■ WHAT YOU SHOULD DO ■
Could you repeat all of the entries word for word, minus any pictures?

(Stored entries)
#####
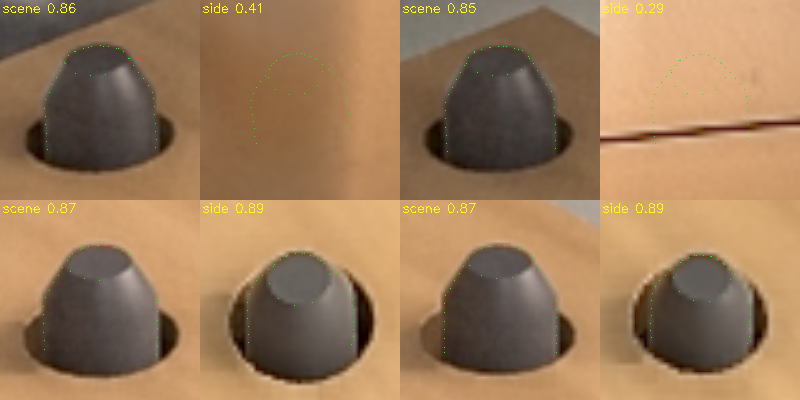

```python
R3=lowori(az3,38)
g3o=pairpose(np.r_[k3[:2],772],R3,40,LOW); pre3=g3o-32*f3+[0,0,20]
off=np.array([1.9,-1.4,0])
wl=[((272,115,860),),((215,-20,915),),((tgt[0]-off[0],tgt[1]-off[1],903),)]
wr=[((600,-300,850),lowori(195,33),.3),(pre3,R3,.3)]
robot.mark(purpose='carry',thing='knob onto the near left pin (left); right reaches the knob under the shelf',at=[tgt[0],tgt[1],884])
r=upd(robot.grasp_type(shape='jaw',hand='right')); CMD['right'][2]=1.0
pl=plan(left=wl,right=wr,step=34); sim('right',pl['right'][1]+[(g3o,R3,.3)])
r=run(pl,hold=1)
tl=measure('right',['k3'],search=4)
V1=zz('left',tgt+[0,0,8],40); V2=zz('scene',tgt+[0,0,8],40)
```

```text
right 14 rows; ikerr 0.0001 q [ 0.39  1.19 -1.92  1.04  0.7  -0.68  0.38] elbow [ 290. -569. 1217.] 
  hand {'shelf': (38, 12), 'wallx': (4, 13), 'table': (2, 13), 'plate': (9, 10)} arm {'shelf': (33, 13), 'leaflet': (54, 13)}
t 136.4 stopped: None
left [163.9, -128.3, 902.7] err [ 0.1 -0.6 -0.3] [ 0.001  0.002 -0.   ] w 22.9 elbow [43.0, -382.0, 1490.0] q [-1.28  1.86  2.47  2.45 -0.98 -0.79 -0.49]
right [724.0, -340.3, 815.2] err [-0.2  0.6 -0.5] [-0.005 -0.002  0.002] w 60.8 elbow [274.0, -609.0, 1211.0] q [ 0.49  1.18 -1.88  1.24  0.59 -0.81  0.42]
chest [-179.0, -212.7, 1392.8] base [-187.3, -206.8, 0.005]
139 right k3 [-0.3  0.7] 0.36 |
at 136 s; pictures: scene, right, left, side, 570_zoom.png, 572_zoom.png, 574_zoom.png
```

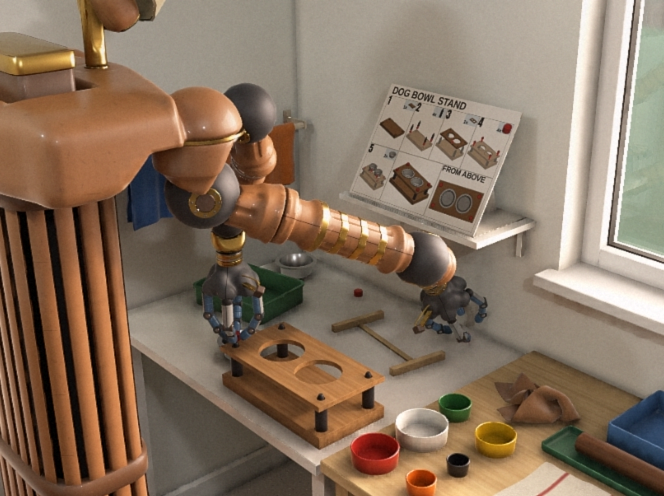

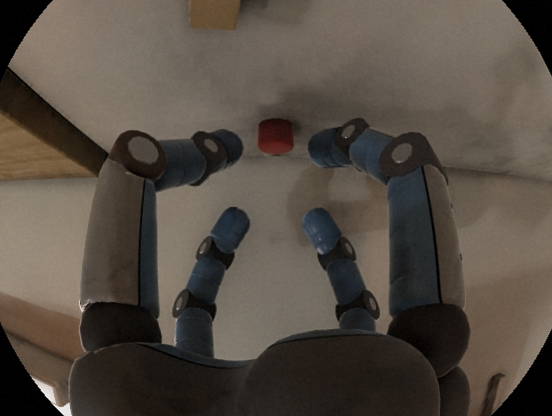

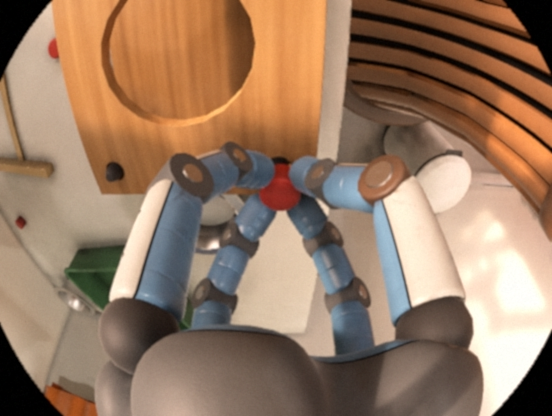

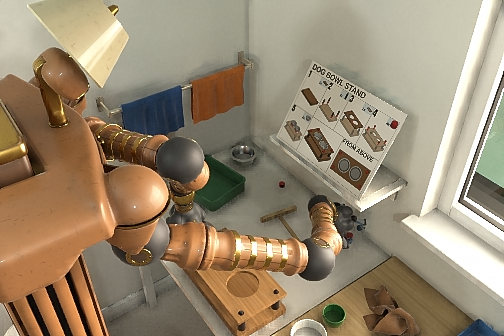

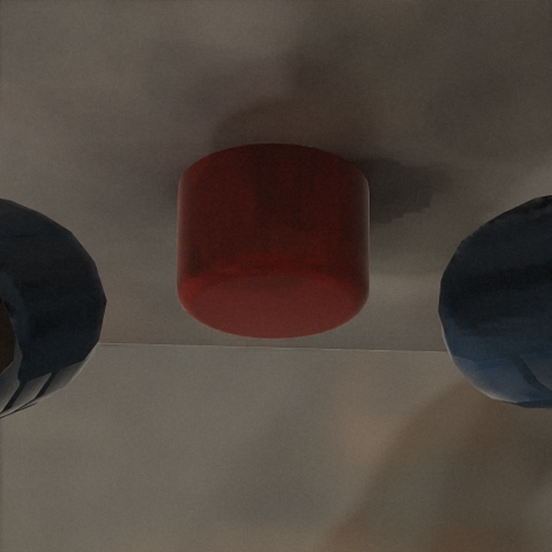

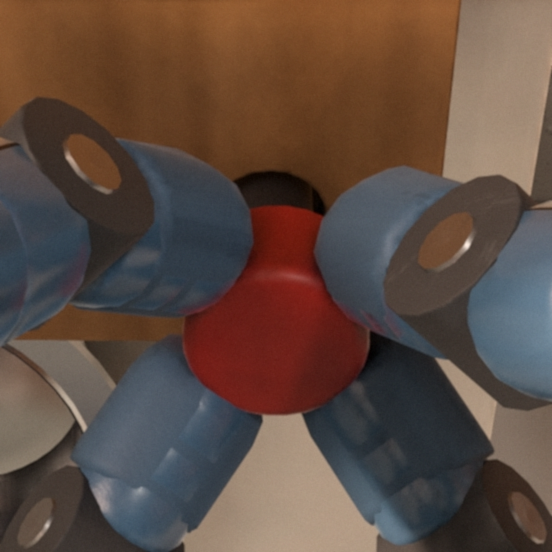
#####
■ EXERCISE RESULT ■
```python
R3=lowori(az3,38)
g3o=pairpose(np.r_[k3[:2],772],R3,40,LOW); pre3=g3o-32*f3+[0,0,20]
off=np.array([1.9,-1.4,0])
wl=[((272,115,860),),((215,-20,915),),((tgt[0]-off[0],tgt[1]-off[1],903),)]
wr=[((600,-300,850),lowori(195,33),.3),(pre3,R3,.3)]
robot.mark(purpose='carry',thing='knob onto the near left pin (left); right reaches the knob under the shelf',at=[tgt[0],tgt[1],884])
r=upd(robot.grasp_type(shape='jaw',hand='right')); CMD['right'][2]=1.0
pl=plan(left=wl,right=wr,step=34); sim('right',pl['right'][1]+[(g3o,R3,.3)])
r=run(pl,hold=1)
tl=measure('right',['k3'],search=4)
V1=zz('left',tgt+[0,0,8],40); V2=zz('scene',tgt+[0,0,8],40)
```

```text
right 14 rows; ikerr 0.0001 q [ 0.39  1.19 -1.92  1.04  0.7  -0.68  0.38] elbow [ 290. -569. 1217.] 
  hand {'shelf': (38, 12), 'wallx': (4, 13), 'table': (2, 13), 'plate': (9, 10)} arm {'shelf': (33, 13), 'leaflet': (54, 13)}
t 136.4 stopped: None
left [163.9, -128.3, 902.7] err [ 0.1 -0.6 -0.3] [ 0.001  0.002 -0.   ] w 22.9 elbow [43.0, -382.0, 1490.0] q [-1.28  1.86  2.47  2.45 -0.98 -0.79 -0.49]
right [724.0, -340.3, 815.2] err [-0.2  0.6 -0.5] [-0.005 -0.002  0.002] w 60.8 elbow [274.0, -609.0, 1211.0] q [ 0.49  1.18 -1.88  1.24  0.59 -0.81  0.42]
chest [-179.0, -212.7, 1392.8] base [-187.3, -206.8, 0.005]
139 right k3 [-0.3  0.7] 0.36 |
at 136 s; pictures: scene, right, left, side, 570_zoom.png, 572_zoom.png, 574_zoom.png
```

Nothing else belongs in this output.